Excerpted from “Not Enlightened, But Lighter.” Listen to the full conversation here.


In 2011], I hit rock bottom. I was lying on the floor, crying, and I felt like my heart was going to explode. Something clicked in that moment, and I realized that I had been lying to myself. If I wanted to pull myself out of it and build a whole new life, I knew that I needed to start telling myself the truth. At that time, I totally put my foot down and said no to any more hard drugs. But I knew that alongside this, I needed to be truly honest with myself. Thats what got me started on this journey of getting to know myself, of sitting with difficult emotions, and opening a new doorway to loving myself properly. . .

Sometimes people think that self-love is just giving yourself whatever you want. But giving yourself whatever you want can make you sick, unhealthy, and unhappy. When I think about self-love, I define it as doing what you need to do to heal and free yourself. This type of self-love can open the door to unconditional love for all beings. As I’ve become more compassionate with myself in learning about how my mind works, when I see others struggling in ways similar to how I’ve struggled, it’s easier for me to be kinder and softer with them and to meet them at their pace.

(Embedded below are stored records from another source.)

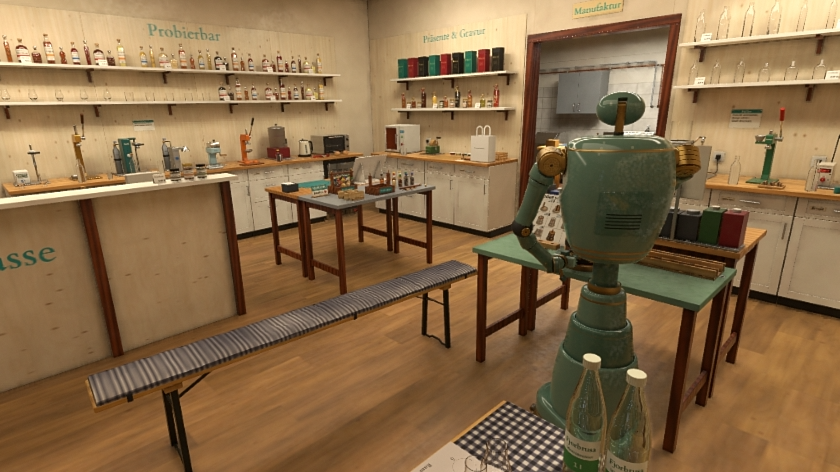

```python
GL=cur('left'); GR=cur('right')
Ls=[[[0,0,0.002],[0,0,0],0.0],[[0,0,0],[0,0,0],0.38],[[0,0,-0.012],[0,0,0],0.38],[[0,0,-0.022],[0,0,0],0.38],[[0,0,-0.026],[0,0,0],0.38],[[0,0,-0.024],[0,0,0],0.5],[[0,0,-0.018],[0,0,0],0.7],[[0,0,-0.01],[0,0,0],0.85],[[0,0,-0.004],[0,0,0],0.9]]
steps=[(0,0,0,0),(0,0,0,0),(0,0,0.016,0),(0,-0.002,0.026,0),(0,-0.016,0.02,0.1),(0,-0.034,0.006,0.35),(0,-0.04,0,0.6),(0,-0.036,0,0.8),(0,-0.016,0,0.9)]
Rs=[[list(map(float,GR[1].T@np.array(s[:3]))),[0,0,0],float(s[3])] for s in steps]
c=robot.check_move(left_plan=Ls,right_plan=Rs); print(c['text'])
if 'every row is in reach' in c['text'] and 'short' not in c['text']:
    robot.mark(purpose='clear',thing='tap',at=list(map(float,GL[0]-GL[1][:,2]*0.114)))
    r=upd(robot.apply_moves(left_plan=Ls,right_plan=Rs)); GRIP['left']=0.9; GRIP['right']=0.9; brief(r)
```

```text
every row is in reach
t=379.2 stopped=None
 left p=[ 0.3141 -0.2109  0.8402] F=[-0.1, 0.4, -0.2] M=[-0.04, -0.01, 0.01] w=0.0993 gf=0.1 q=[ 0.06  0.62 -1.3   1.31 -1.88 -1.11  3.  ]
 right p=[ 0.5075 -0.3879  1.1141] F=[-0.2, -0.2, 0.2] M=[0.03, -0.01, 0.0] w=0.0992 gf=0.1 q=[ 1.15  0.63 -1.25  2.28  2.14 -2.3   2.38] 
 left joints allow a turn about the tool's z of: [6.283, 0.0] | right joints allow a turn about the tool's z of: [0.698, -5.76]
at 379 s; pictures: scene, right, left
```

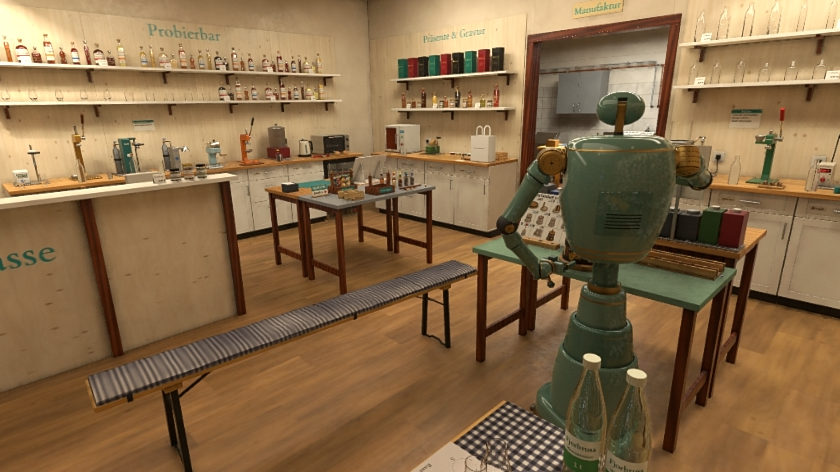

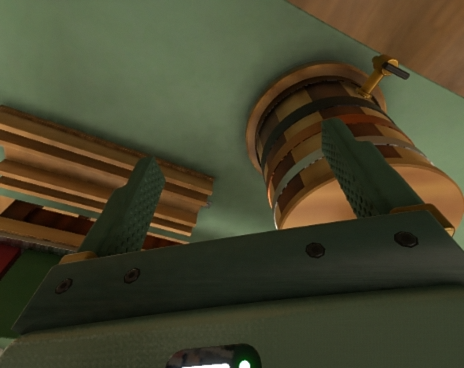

[Importantly, however], self-love is not martyrdom. Anything taken to an extreme becomes unhelpful. If youre just constantly giving and you spend no time taking care of yourself, then you’re going to end up incredibly depleted. The Buddha was constantly helping people, but he always set aside a few hours a night when he would rest, meditate, and take care of himself. Being able to balance giving with taking care of yourself is a strong middle path that we should try to emulate. . .

Self-acceptance is [another] critical aspect of self-love. When you begin turning inward and paying attention to the fluctuations of your emotions, you start seeing some pretty rough stuff. You start seeing your own history, and you might awaken memories that youve been running away from. Being able to engage with yourself through a medium of acceptance makes deeper healing possible. Without acceptance, youre not going to be able to go very deep.

Self-love is also an active mode of existence. When I hit rock bottom, I was incredibly unhealthy. I was not taking care of myself, and I would run away from myself by seeking anything that I found pleasurable, whether that was smoking marijuana to the point that I was totally numb or eating food that had no nourishment. I started building positive habits like feeding myself better, going for walks, and eventually meditating two hours a day. It was difficult and took time to build those habits. But one of the most important things I’ve done for myself is realize that I have to bring meditation into my daily life. I need to make time so that I have two pillars of my day of meditating: one hour in the morning and one hour in the evening. Having done that since 2015, I’ve realized that meditation has been a critical part of my life that everything else is built around. If it weren’t for this habit of getting myself to meditate each day, everything would be worse off than it is now: my relationships with my parents, friends, and my work. . .

I found that when I started meditating, creativity started being infused in my daily life—not just creativity in terms of art or writing, but creativity in the sense of seeing relationships and experiences in new ways. Meditation didnt change what I had gone through. It didnt change the poverty that I experienced as a child, or my experiences of immigration and racism. Instead, it helped take the energy away from those experiences so that they were still part of my story, but the story didnt feel as heavy anymore. When that started happening, I was able to connect with this bubbling creativity. Everyone has access to that creativity. When you start meditating and deeply healing yourself, you’re going to be able to produce from a space of compassion, from a healed space, and from a much more creative space.

This excerpt has been edited for length and clarity.